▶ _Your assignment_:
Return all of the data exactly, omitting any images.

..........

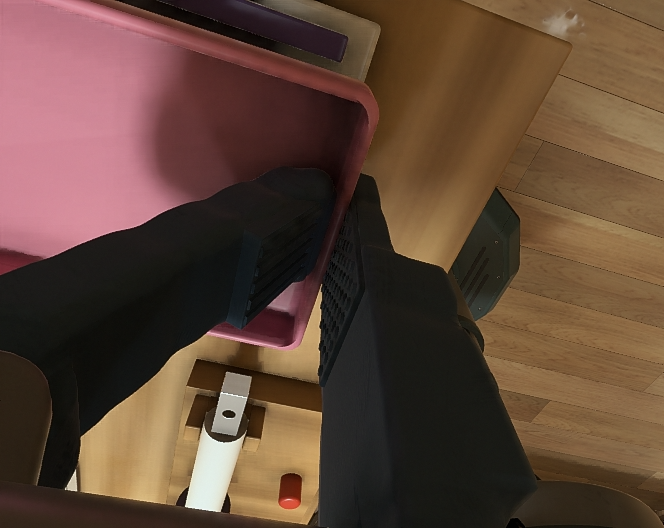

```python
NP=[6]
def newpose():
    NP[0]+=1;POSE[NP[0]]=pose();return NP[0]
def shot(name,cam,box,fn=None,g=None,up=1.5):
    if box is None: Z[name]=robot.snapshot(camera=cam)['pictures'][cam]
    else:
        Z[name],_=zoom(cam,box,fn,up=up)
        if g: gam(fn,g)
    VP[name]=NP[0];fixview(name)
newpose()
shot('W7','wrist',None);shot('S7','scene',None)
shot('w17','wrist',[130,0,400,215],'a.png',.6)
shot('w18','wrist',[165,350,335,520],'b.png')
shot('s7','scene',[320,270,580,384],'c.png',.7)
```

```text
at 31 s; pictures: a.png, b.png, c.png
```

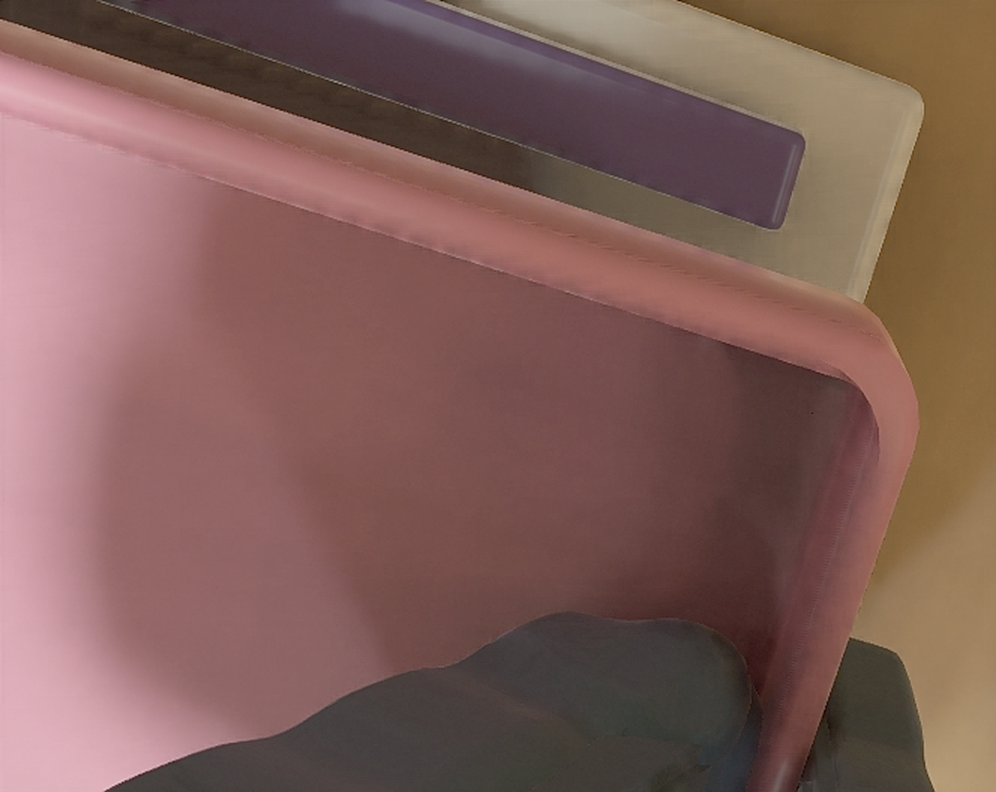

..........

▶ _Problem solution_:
```python
NP=[6]
def newpose():
    NP[0]+=1;POSE[NP[0]]=pose();return NP[0]
def shot(name,cam,box,fn=None,g=None,up=1.5):
    if box is None: Z[name]=robot.snapshot(camera=cam)['pictures'][cam]
    else:
        Z[name],_=zoom(cam,box,fn,up=up)
        if g: gam(fn,g)
    VP[name]=NP[0];fixview(name)
newpose()
shot('W7','wrist',None);shot('S7','scene',None)
shot('w17','wrist',[130,0,400,215],'a.png',.6)
shot('w18','wrist',[165,350,335,520],'b.png')
shot('s7','scene',[320,270,580,384],'c.png',.7)
```

```text
at 31 s; pictures: a.png, b.png, c.png
```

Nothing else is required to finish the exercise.